The Wall Street Journal’s Jon Emont writes how, despite efforts of America and its allies to expand the production of key minerals in other countries, Chinese companies are becoming more dominant, not less. Emont reports that Chinese processing plants in the Indonesian archipelago are pumping out vast quantities of nickel, while the Switzerland-based mining giant Glencore is suspending operations in New Caledonia. The U.K.’s Horizonte Minerals, whose new Brazilian mine was expected to become a major Western source, said recently that investors had bailed, citing oversupply in the market. Four nickel mines in Western Australia are winding down and lithium projects in the U.S. and Australia have been postponed or suspended after a surge in Chinese production. As Emont writes, “China’s miners are deep-pocketed and aggressive, making bets in resource-rich countries that Western companies have long viewed as corrupt or unstable.”

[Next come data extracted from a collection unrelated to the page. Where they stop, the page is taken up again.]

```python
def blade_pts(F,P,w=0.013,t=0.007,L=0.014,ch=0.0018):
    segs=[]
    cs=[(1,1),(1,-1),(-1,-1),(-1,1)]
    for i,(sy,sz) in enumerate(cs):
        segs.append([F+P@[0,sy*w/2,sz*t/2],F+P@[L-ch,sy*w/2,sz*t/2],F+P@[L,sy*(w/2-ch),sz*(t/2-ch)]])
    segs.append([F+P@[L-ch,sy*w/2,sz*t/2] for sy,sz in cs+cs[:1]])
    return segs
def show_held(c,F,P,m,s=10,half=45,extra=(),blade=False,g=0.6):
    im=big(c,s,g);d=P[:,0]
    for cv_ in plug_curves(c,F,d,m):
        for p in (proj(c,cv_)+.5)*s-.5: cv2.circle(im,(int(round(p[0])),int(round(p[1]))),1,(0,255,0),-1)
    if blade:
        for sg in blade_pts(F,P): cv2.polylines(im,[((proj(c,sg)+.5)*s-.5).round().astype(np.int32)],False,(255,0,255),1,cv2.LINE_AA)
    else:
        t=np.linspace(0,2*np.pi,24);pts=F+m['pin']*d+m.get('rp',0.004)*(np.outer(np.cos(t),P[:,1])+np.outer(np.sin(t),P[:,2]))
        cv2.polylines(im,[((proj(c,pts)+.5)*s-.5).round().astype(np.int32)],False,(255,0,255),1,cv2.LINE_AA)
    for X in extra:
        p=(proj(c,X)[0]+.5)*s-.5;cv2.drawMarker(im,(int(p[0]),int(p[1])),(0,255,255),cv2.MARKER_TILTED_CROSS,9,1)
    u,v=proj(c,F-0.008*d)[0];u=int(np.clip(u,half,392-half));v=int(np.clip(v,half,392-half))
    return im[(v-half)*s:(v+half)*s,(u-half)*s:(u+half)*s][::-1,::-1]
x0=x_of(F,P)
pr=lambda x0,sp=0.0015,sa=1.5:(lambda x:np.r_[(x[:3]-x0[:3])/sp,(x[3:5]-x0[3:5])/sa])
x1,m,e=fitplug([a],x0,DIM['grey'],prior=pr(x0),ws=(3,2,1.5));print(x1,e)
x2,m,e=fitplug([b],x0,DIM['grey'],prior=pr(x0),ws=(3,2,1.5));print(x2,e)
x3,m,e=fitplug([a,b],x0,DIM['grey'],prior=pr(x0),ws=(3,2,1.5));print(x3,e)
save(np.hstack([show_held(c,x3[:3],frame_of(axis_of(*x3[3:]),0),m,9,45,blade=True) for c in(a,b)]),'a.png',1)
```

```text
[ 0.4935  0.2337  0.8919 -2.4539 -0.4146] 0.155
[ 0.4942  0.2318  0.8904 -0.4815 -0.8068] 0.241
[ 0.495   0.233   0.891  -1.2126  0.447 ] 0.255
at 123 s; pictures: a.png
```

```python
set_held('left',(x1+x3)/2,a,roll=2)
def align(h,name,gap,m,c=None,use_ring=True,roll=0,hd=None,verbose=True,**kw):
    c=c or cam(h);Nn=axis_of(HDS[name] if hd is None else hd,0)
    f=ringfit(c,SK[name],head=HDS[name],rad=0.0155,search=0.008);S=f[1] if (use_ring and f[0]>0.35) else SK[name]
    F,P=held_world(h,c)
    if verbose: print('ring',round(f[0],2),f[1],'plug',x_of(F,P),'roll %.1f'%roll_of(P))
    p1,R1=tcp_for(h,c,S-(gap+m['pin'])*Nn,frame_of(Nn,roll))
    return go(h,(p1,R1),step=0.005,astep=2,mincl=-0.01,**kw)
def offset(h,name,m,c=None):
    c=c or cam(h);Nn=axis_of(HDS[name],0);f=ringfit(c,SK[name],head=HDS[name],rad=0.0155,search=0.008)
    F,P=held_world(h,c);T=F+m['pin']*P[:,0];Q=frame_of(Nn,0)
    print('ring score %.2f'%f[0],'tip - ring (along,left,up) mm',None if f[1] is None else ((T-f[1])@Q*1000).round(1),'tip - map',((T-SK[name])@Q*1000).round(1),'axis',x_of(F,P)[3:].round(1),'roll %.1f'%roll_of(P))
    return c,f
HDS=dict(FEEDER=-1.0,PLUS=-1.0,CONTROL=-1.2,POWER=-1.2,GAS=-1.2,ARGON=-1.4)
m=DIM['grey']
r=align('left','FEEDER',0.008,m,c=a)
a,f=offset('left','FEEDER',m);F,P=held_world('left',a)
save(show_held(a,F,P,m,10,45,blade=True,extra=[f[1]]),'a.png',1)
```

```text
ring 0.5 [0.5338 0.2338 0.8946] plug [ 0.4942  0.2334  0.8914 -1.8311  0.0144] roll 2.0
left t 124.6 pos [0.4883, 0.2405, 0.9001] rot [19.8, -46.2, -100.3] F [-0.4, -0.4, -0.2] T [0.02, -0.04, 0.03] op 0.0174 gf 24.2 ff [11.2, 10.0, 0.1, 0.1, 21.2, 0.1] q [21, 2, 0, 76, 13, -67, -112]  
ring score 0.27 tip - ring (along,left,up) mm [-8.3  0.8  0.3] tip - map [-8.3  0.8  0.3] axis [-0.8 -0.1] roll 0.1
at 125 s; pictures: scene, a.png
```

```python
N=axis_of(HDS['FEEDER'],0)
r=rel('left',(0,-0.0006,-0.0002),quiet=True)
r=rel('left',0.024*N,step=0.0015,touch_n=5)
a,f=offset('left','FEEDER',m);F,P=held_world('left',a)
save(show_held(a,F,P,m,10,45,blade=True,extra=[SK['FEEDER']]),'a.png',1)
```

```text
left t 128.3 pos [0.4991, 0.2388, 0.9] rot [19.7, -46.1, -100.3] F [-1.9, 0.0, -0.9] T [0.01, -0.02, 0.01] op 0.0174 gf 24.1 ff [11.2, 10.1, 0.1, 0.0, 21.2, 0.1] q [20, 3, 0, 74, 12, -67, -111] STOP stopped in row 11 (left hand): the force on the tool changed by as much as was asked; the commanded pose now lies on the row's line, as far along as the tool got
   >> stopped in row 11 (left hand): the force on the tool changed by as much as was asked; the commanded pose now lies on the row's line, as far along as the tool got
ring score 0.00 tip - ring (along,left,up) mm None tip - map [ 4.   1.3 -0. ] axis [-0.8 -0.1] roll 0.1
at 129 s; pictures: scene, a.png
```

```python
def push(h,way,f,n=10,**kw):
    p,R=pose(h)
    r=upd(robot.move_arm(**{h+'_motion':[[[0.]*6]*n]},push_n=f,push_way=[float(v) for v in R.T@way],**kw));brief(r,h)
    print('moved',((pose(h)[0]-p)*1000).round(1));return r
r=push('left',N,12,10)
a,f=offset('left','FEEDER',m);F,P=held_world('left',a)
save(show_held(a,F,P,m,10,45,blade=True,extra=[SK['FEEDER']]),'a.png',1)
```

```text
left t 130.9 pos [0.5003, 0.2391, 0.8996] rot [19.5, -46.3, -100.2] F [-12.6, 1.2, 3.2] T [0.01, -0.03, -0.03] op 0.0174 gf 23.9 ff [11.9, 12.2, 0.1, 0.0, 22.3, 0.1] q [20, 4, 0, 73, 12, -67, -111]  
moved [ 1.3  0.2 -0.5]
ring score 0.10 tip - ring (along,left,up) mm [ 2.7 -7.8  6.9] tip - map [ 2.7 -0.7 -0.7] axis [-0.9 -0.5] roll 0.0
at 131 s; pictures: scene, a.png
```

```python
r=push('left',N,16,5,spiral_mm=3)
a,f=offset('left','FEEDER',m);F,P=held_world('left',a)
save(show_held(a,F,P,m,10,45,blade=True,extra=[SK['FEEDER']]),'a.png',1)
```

Another unintended consequence of the push for electrification is that rogue actors will have an easier time committing a cyber attack. “As more electric cars are online, this risk grows,” the Energy Department warns. President Biden has warned that vehicles made in China would collect sensitive data about Americans and even mess with the grid.
I’m convinced by my dear friend, Dan, who has been working in the renewable energy industry for over a decade, that we need to transition away from fossil fuels. But if we are going to push for a future of electric cars, we need to add a whole lot more of energy to the grid. One hopeful approach could involve fusion, which could deliver limitless energy without any environmental cost. But, here too, we see that China is beating us to the finish line. China isn’t just outspending us. They are outsmarting us. The Asian superpower has ten times as many Ph.D.s in fusion science and engineering as the U.S., and crews in China work around the clock and only break for the Lunar New Year.
The issue of immigration propelled Trump to the forefront of American politics in 2016. But the anger about unchecked immigration will be nothing compared to the anger when it becomes prohibitively expensive for Americans to buy gas powered vehicles and when there won’t be enough electricity on the grid to power the things that Americans will be forced to buy. Moreover, there is a real danger if we mandate a move away from fossil fuels, while simultaneously handing the keys to China. In other words, it is crazy to mandate electric vehicles while also allowing China to control all the critical minerals that create the batteries for those cars.